Previously we have seen Intel very reluctant to shift PC CPU manufacture from its own foundries and would only contract out production of non-flagship parts and supporting chips like motherboard chipsets etc. Handing-off this work would give Intel greater capacity to concentrate on its CPU lines, especially the high-end high margin SKUs.

Most tech news watchers will recall Intel crowing about its process superiority in prior years. For example in March 2017 it boasted at its Technology and Manufacturing Day in San Francisco that its 10nm process was a "full generation ahead" of rivals. So, is it now going to be delivering inferior CPUs from a third party foundry alongside its own? It will be interesting to see which CPU lines are shifted to Samsung, if there are lines drawn between ranges of CPUs produced by Samsung and Intel, and how this output is marketed.

Korea's Pulse News adds some interesting background information about how Intel chose Samsung for the desktop CPU making contract.
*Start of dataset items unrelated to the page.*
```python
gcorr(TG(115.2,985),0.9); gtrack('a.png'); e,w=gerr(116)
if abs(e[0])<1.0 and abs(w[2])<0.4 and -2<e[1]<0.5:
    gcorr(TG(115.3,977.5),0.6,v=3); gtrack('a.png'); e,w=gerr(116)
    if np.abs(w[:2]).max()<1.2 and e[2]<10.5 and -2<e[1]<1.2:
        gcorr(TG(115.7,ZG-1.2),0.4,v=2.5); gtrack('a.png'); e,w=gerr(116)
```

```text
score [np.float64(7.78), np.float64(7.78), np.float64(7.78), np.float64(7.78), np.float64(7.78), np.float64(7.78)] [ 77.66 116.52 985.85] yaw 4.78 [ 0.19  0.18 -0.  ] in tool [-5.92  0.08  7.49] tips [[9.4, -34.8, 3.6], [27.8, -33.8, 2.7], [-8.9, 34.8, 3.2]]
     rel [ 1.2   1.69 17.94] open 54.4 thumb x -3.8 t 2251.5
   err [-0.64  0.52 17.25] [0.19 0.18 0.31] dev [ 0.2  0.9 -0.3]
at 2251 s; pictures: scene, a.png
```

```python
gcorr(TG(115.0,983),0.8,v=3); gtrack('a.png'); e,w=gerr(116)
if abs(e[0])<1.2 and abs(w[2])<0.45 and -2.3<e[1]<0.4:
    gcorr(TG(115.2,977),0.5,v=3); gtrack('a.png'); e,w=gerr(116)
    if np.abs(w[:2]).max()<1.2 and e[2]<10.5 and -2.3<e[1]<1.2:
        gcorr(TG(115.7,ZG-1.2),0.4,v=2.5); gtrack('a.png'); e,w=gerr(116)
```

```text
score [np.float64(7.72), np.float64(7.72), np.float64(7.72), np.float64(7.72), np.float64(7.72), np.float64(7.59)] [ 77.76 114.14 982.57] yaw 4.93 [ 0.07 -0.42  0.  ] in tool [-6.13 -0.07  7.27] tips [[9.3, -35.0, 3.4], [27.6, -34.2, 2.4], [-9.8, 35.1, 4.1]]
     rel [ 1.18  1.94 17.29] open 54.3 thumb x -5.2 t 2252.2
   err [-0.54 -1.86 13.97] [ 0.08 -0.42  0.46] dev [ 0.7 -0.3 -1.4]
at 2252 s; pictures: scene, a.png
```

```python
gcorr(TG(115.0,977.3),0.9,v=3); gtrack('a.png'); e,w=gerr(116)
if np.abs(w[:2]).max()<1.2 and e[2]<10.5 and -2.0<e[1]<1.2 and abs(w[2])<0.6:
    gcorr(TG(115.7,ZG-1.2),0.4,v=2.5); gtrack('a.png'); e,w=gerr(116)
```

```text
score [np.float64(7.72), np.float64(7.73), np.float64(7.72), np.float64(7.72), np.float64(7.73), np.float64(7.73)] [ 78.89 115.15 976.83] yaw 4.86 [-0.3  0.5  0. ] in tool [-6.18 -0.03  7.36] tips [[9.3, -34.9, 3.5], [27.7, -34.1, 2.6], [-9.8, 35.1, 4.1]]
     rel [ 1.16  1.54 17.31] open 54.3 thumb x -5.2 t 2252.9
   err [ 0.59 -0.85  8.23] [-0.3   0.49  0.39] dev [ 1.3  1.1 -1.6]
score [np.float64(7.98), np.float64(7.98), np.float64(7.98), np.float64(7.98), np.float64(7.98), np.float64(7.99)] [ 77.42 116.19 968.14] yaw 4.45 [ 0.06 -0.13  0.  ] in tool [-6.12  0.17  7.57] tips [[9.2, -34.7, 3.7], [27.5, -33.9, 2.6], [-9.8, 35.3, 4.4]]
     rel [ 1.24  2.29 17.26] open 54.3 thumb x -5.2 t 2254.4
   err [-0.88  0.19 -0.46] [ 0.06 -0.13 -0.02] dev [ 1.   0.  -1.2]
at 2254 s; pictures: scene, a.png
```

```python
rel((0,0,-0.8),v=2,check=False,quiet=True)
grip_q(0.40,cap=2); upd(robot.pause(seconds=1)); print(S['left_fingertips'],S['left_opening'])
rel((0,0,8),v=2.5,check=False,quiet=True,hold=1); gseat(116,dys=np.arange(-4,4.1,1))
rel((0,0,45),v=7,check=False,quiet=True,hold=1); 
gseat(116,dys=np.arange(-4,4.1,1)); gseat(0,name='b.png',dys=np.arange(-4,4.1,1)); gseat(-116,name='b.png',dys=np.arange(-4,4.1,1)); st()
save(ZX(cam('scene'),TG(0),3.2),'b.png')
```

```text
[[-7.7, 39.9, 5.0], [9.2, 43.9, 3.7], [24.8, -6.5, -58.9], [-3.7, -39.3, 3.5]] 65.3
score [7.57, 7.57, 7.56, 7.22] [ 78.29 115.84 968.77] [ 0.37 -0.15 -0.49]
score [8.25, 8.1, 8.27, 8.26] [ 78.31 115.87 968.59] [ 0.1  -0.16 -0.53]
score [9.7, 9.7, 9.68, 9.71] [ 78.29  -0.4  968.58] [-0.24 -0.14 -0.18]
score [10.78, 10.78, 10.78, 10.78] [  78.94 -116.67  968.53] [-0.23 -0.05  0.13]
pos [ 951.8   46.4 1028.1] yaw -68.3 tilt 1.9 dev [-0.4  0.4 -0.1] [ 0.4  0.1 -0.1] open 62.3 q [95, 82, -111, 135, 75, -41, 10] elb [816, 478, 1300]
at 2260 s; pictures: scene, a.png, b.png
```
It says Intel reached out to both Samsung and TSMC to share its manufacturing burden. However, TSMC's production schedule is said to be very tight at this time, so Samsung was better placed to offer quick relief.

The contract comes at a good time for Samsung, as it is suffering from sluggish memory chip sales. Meanwhile, the South Korean tech giant is investing $116 billion KRW (£76.3 million) in non-memory chip fabrication through 2030, with a goal to become the world leader in not only memory but logic chips too.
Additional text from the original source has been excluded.